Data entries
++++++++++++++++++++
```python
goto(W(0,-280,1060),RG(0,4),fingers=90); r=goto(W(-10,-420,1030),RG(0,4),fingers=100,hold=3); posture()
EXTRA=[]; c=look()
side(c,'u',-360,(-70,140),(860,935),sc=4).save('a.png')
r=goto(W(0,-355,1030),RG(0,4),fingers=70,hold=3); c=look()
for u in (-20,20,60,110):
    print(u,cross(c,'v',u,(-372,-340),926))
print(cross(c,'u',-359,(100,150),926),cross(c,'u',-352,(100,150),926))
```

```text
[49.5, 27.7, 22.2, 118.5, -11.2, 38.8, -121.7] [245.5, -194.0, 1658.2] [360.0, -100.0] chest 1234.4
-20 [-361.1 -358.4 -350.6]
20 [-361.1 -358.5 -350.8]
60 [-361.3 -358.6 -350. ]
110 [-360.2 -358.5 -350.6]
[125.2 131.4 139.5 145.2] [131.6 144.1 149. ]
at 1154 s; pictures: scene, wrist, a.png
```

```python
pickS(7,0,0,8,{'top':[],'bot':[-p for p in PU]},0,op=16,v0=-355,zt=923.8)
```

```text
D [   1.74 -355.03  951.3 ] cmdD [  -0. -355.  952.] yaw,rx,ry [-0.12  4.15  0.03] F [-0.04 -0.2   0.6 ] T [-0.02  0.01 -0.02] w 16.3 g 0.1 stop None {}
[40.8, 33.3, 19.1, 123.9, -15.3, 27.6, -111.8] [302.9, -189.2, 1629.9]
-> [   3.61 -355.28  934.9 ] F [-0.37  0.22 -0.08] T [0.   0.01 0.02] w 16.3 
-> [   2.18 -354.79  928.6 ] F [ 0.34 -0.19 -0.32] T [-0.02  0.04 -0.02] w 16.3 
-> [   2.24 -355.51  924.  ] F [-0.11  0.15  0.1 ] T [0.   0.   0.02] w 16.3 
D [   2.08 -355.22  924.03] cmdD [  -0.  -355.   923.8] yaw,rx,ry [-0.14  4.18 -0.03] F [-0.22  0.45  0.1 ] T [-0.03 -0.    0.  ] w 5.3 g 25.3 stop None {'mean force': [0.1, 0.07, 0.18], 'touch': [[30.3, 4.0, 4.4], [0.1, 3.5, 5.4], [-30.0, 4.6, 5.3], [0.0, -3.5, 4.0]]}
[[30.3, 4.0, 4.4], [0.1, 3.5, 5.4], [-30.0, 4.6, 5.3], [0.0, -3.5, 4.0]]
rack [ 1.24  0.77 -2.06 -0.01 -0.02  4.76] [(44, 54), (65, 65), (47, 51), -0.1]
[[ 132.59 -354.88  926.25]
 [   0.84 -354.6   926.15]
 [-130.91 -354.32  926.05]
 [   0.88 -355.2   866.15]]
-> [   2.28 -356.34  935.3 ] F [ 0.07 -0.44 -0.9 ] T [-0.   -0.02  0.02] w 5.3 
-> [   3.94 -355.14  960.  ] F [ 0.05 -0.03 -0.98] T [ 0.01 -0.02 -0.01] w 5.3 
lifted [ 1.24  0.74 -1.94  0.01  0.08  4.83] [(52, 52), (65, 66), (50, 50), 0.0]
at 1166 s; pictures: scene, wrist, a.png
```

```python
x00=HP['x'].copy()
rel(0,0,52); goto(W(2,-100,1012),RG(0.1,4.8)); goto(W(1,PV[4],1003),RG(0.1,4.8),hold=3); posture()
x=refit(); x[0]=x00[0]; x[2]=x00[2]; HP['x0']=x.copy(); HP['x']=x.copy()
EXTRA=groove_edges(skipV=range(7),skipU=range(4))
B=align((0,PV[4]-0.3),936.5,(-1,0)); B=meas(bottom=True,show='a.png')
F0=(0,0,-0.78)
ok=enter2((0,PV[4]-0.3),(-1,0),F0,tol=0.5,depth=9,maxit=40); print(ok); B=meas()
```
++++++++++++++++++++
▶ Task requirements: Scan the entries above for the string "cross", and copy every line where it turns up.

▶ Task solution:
    print(u,cross(c,'v',u,(-372,-340),926))
print(cross(c,'u',-359,(100,150),926),cross(c,'u',-352,(100,150),926))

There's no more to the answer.